Nos importa a nosotros, por supuesto. Hay seis millones de europeos viviendo en América Latina y cerca de siete millones de latinoamericanos viviendo en Europa. Esa formidable conexión humana reclama políticas públicas en múltiples ámbitos, por ejemplo, en materia de visados. Si tuviéramos una política de inmigración digna de ese nombre, estaríamos organizando nuestros consulados allí para traer una inmigración que necesitamos como el respirar.
Nos importa porque somos el primer inversor en América Latina y miles de empresas europeas tienen intereses económicos allí. Es un mercado mucho más próximo que otros más cercanos geográficamente, porque nuestra capacidad de comunicación y entendimiento y sus necesidades de desarrollo económico lo hacen muy compatible y accesible.
Nos importa porque la geopolítica tras la pandemia y la guerra ha convertido América Latina en un continente necesario para proveernos de energía, recursos naturales básicos, para la transición ecológica y para una cadena de subcontratación fiable y segura.
Nos importa porque Europa necesita aumentar su peso internacional y su influencia en múltiples asuntos de vital importancia para nuestra concepción del mundo y para nuestros valores (comercio internacional, gobernanza económica, fiscalidad, derechos humanos, cambio climático…) y solo América Latina nos ofrece una convergencia democrática y social que genere mutuas sinergias de fortaleza internacional.
Importante, primero, porque su simple celebración ya constituye un éxito, dados los años transcurridos en suspenso. Segundo, porque se celebra en Bruselas, en una inequívoca señal de que América Latina importa a Europa y de que no se trata de una cuestión ibérica o, como mucho, de interés solo del sur de Europa. Tercero, porque la narrativa del encuentro conecta con argumentos políticos sentidos a ambos lados del Atlántico. El momento geopolítico que vivimos es particularmente agitado y resulta necesario ubicarse en escenarios relativamente hostiles, tanto para la UE como para América Latina.

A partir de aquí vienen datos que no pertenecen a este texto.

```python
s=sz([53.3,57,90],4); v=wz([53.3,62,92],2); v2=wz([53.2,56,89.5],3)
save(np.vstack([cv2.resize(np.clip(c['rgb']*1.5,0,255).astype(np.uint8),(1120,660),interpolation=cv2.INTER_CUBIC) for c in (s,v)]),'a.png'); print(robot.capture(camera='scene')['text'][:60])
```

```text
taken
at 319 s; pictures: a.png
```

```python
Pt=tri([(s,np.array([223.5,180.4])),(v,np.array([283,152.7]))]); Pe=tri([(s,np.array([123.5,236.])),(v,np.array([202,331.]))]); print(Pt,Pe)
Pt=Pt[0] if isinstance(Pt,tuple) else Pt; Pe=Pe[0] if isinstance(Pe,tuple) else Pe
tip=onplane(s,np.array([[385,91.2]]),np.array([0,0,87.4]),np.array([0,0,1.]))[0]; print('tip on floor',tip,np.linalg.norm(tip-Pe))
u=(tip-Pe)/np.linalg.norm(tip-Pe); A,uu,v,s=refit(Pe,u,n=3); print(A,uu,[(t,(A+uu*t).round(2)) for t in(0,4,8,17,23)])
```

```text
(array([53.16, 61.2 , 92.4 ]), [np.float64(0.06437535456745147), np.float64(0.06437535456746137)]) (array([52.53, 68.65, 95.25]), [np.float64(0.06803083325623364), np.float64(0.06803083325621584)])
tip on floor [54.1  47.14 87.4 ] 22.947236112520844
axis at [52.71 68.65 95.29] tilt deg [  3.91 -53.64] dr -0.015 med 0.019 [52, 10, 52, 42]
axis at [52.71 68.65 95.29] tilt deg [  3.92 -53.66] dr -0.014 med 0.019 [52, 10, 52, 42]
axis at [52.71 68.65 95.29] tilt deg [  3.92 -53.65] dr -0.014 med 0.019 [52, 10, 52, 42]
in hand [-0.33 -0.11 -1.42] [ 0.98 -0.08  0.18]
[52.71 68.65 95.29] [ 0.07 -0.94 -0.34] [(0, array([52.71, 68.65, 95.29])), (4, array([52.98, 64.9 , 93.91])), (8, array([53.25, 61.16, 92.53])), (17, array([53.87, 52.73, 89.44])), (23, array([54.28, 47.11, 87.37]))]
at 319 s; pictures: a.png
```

Pero nada está escrito sobre la cumbre, menos aún sobre la instauración de un tiempo nuevo en la alianza (este artículo se ha escrito en los prolegómenos de la cumbre). De hecho, más allá de las fotos, de los comunicados, resoluciones y declaraciones oficiales, lo importante empieza luego. Si la cumbre instaura bases sólidas para que esta alianza sea verdaderamente estratégica, si se recupera la confianza mutua y si los proyectos conjuntos de acciones futuras se diseñan y se comprometen seriamente, todo eso determinará el éxito de la cumbre.
Obstáculos a superar
Antes tenemos que vencer muchas dificultades que están en el camino y de las que hablamos poco o nada. No podemos olvidar, por ejemplo, que acabamos de celebrar la cumbre de la Secretaría General Iberoamericana (SEGIB) en República Dominicana (24 y 25 de marzo de 2023) y su impacto mediático ha sido mínimo, tanto aquí como, sobre todo, allí. El hecho de que la Cumbre Iberoamericana no despierte interés político es una muestra, un indicio más de que nuestras relaciones políticas y económicas han decaído. Hubo cosas peores en aquella cumbre: el desprecio de México es preocupante; Brasil acompaña fríamente esta organización; los enfrentamientos internos en la región son ostensibles y los acuerdos y declaraciones conjuntas se diluyen en la necesaria unanimidad. Repensar las cumbres y las funciones de la SEGIB parece necesario y, en ese sentido, todos sabemos que a España, junto a la secretaria general, les corresponde la principal responsabilidad para hacerlo posible.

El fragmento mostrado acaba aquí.